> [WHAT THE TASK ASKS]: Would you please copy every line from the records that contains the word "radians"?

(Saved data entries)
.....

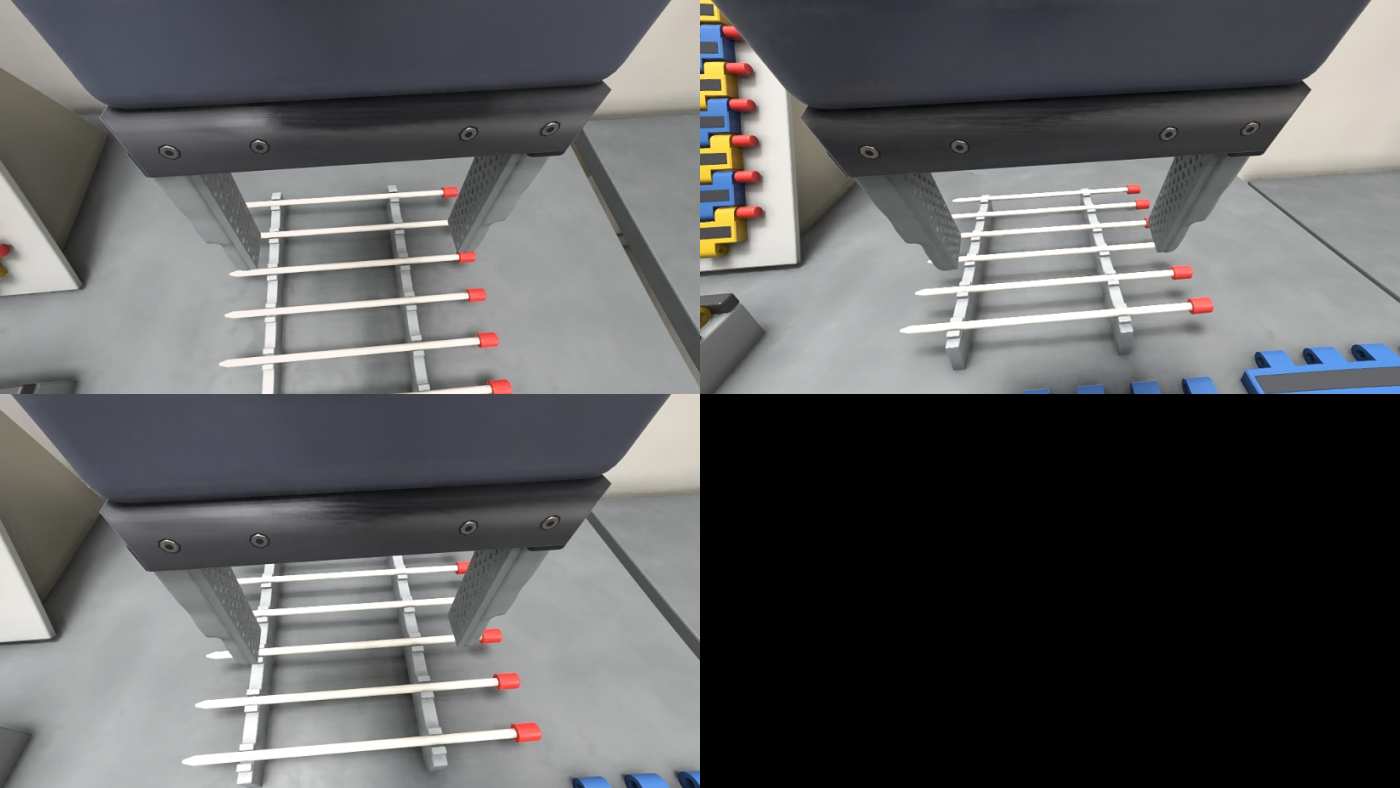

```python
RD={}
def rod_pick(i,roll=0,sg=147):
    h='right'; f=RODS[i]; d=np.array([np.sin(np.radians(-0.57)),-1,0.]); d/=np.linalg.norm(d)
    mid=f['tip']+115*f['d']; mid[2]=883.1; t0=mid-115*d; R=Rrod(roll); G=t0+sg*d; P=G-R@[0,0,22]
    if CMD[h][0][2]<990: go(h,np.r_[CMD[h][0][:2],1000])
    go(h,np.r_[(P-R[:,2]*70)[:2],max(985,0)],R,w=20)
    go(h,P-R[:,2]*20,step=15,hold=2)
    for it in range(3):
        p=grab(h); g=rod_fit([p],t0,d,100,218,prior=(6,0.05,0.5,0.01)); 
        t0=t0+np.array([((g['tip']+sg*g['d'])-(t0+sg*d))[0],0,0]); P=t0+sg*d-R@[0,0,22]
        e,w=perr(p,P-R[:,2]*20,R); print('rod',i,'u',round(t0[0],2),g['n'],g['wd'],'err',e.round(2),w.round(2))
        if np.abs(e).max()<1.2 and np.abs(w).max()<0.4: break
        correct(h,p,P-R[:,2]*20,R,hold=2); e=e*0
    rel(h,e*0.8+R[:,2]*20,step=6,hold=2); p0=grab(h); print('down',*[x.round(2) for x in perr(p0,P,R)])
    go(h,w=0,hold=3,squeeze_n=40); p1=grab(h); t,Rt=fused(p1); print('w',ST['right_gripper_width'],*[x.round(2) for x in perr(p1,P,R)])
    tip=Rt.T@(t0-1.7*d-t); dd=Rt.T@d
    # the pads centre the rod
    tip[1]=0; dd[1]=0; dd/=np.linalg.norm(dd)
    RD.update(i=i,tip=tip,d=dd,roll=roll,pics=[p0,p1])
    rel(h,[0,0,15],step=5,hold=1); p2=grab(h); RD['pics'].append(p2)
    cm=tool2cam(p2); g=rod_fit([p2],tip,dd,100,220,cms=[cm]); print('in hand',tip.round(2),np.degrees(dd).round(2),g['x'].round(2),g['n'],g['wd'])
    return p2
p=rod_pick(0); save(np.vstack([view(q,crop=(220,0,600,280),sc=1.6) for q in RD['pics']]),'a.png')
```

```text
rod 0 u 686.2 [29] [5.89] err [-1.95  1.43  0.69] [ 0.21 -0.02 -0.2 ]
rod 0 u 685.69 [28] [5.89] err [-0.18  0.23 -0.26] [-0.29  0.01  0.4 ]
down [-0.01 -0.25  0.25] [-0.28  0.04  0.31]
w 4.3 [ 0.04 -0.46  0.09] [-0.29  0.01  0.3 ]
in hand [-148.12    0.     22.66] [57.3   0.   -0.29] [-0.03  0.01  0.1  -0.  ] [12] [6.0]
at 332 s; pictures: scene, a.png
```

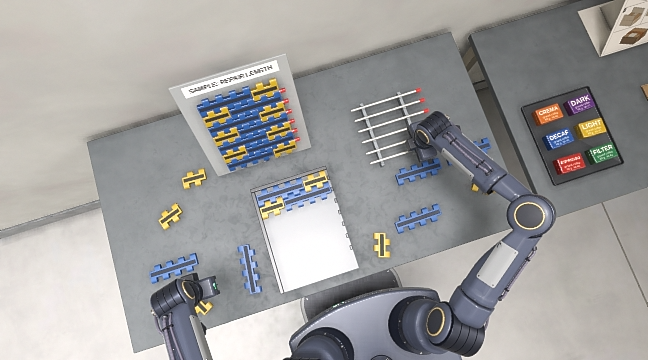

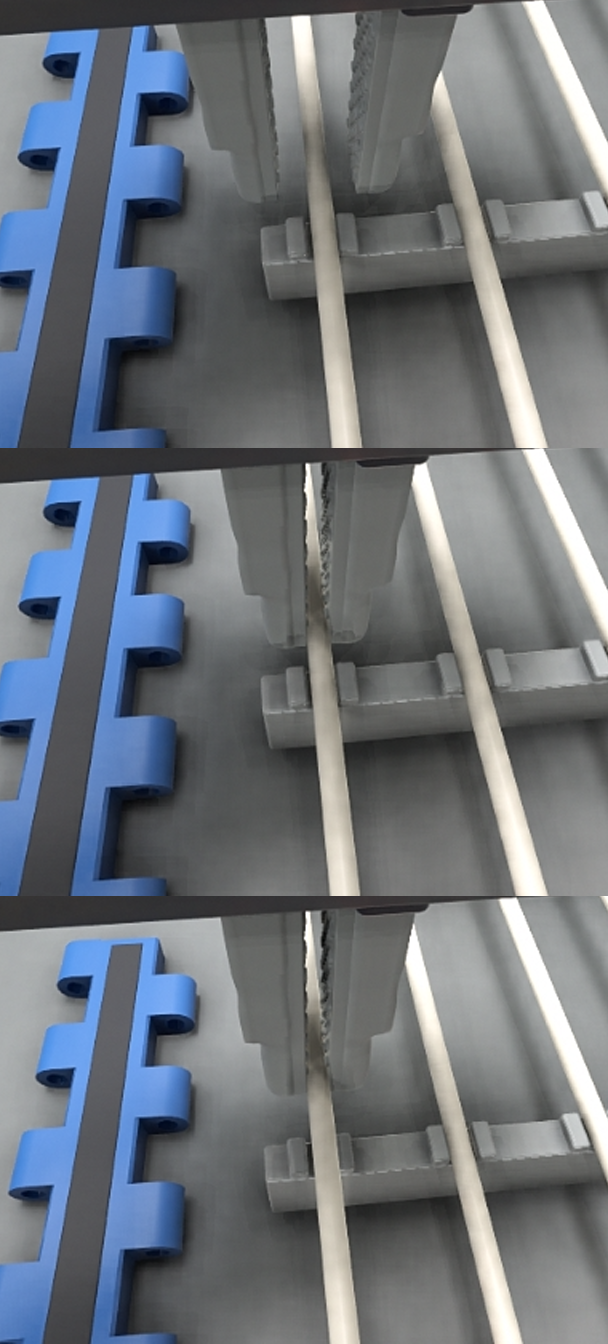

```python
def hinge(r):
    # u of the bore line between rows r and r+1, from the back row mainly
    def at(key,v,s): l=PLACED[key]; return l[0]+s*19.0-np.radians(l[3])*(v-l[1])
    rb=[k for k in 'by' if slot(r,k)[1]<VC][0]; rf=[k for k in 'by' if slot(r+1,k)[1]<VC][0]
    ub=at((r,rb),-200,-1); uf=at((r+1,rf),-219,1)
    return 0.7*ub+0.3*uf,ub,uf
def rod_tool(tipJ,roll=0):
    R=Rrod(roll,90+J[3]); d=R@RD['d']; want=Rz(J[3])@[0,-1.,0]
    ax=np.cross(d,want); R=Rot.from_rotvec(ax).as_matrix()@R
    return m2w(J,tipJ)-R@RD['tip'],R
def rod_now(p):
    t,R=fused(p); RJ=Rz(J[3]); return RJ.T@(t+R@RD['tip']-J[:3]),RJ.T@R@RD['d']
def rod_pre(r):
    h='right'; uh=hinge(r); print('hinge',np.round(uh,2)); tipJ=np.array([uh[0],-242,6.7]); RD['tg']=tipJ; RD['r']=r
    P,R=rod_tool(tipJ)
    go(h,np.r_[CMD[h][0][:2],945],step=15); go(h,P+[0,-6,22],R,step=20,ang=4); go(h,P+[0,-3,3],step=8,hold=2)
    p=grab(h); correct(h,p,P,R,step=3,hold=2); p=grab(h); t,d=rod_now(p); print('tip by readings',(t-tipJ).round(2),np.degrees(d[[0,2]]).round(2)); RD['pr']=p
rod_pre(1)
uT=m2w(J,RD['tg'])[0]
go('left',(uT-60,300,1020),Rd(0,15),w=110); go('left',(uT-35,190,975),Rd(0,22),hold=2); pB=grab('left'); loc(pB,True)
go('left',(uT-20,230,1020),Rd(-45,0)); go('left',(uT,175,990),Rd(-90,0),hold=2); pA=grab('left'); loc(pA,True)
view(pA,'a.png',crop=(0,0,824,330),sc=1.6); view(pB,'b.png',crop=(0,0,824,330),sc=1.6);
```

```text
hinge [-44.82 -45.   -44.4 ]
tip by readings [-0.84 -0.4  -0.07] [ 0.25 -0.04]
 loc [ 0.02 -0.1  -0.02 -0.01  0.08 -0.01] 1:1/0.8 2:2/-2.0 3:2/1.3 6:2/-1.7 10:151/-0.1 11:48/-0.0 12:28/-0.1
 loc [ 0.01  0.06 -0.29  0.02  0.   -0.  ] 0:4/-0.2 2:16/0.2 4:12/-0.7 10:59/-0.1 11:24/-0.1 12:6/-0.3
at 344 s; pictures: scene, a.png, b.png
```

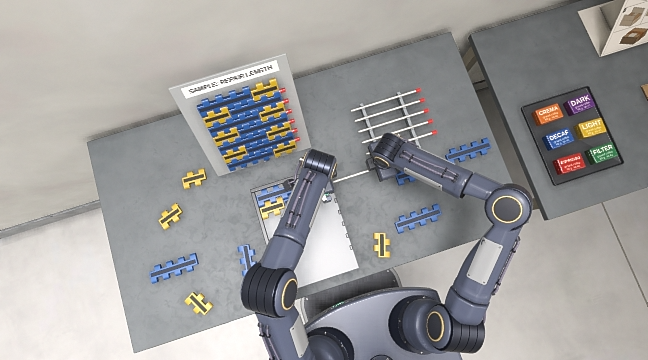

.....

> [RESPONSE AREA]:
    h='right'; f=RODS[i]; d=np.array([np.sin(np.radians(-0.57)),-1,0.]); d/=np.linalg.norm(d)
    def at(key,v,s): l=PLACED[key]; return l[0]+s*19.0-np.radians(l[3])*(v-l[1])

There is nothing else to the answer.